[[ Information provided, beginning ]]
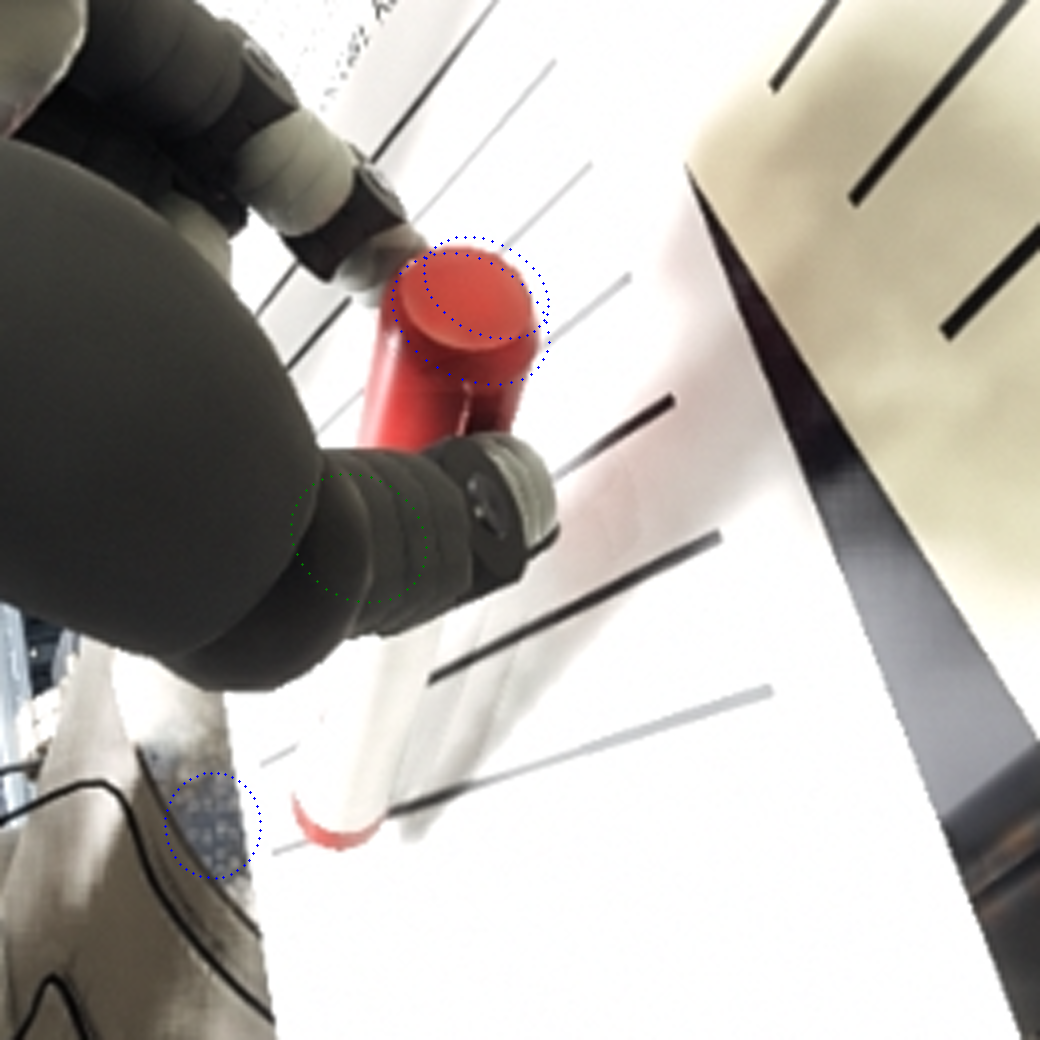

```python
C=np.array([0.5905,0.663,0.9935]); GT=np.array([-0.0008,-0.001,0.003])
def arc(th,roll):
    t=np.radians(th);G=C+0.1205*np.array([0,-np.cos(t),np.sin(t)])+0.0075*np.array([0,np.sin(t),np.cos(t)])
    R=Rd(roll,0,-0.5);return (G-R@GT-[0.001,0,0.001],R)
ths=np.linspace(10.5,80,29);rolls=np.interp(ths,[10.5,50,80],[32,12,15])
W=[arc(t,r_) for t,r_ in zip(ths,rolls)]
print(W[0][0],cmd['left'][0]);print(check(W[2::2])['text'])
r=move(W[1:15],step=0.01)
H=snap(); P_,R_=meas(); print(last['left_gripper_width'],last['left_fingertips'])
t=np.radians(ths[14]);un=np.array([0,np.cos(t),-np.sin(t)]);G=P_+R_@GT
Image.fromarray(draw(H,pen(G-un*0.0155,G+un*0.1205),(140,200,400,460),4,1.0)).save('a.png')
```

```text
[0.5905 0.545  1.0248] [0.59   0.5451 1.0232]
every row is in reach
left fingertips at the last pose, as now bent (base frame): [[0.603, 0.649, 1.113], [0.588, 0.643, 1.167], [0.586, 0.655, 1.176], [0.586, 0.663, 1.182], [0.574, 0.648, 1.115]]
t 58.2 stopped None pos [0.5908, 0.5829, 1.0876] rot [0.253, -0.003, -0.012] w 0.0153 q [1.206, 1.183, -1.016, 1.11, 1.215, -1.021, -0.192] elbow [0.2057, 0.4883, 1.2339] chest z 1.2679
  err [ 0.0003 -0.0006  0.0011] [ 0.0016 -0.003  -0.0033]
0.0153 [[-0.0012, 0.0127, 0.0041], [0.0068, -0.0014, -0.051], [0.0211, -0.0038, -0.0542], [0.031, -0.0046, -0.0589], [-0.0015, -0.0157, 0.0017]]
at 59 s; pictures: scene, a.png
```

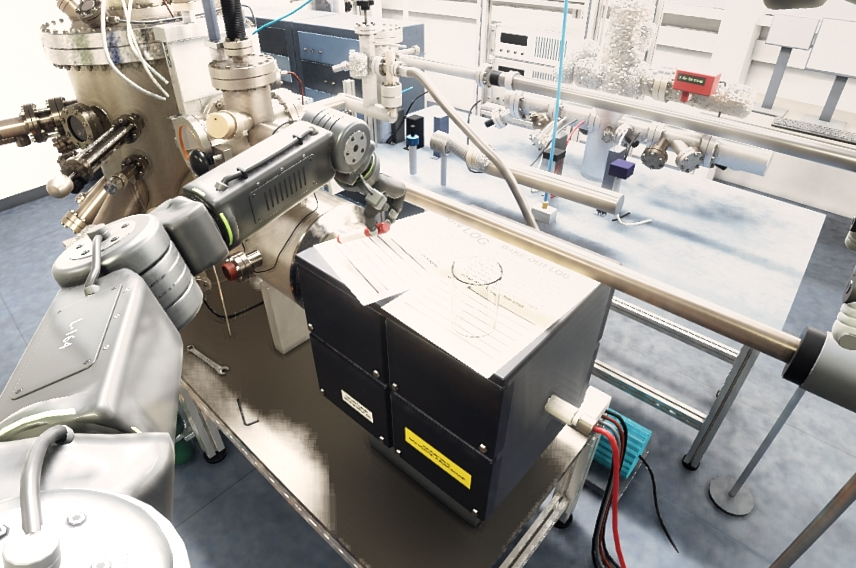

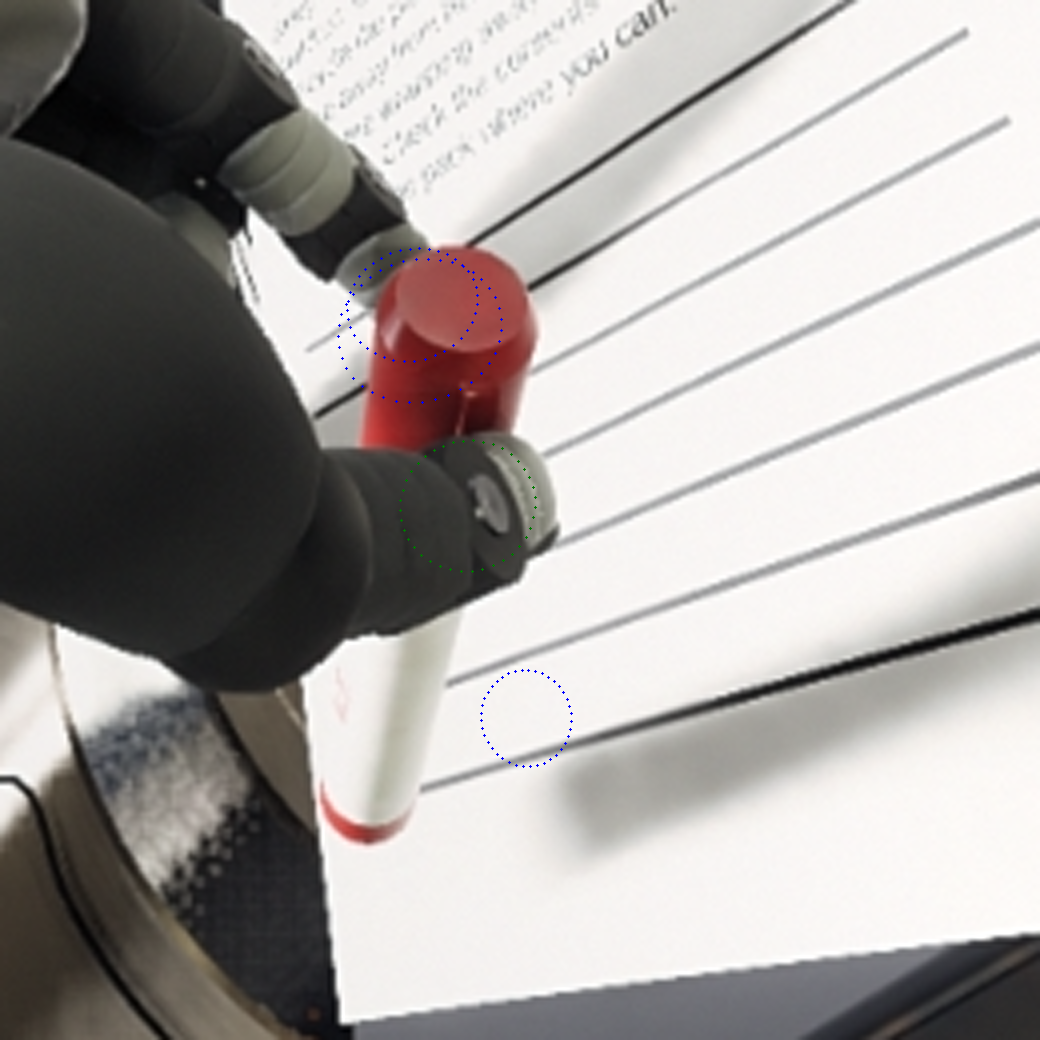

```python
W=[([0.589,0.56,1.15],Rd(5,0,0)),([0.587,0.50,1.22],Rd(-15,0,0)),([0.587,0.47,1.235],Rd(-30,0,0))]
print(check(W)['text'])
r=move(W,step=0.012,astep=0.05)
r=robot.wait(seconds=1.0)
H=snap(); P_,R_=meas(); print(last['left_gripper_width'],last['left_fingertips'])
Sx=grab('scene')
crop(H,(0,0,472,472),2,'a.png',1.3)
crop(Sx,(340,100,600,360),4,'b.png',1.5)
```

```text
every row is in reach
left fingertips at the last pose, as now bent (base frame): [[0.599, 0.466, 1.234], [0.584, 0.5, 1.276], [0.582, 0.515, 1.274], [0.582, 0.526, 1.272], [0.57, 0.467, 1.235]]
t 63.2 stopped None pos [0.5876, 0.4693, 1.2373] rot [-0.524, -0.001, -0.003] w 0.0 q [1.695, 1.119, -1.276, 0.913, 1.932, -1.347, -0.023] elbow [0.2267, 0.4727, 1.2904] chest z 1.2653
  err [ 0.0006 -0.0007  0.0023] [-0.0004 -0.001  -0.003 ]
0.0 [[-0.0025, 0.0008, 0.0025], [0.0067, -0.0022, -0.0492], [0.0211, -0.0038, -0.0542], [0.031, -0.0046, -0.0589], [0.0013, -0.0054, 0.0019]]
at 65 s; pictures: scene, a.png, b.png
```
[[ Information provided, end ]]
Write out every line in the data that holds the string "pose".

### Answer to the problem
left fingertips at the last pose, as now bent (base frame): [[0.603, 0.649, 1.113], [0.588, 0.643, 1.167], [0.586, 0.655, 1.176], [0.586, 0.663, 1.182], [0.574, 0.648, 1.115]]
left fingertips at the last pose, as now bent (base frame): [[0.599, 0.466, 1.234], [0.584, 0.5, 1.276], [0.582, 0.515, 1.274], [0.582, 0.526, 1.272], [0.57, 0.467, 1.235]]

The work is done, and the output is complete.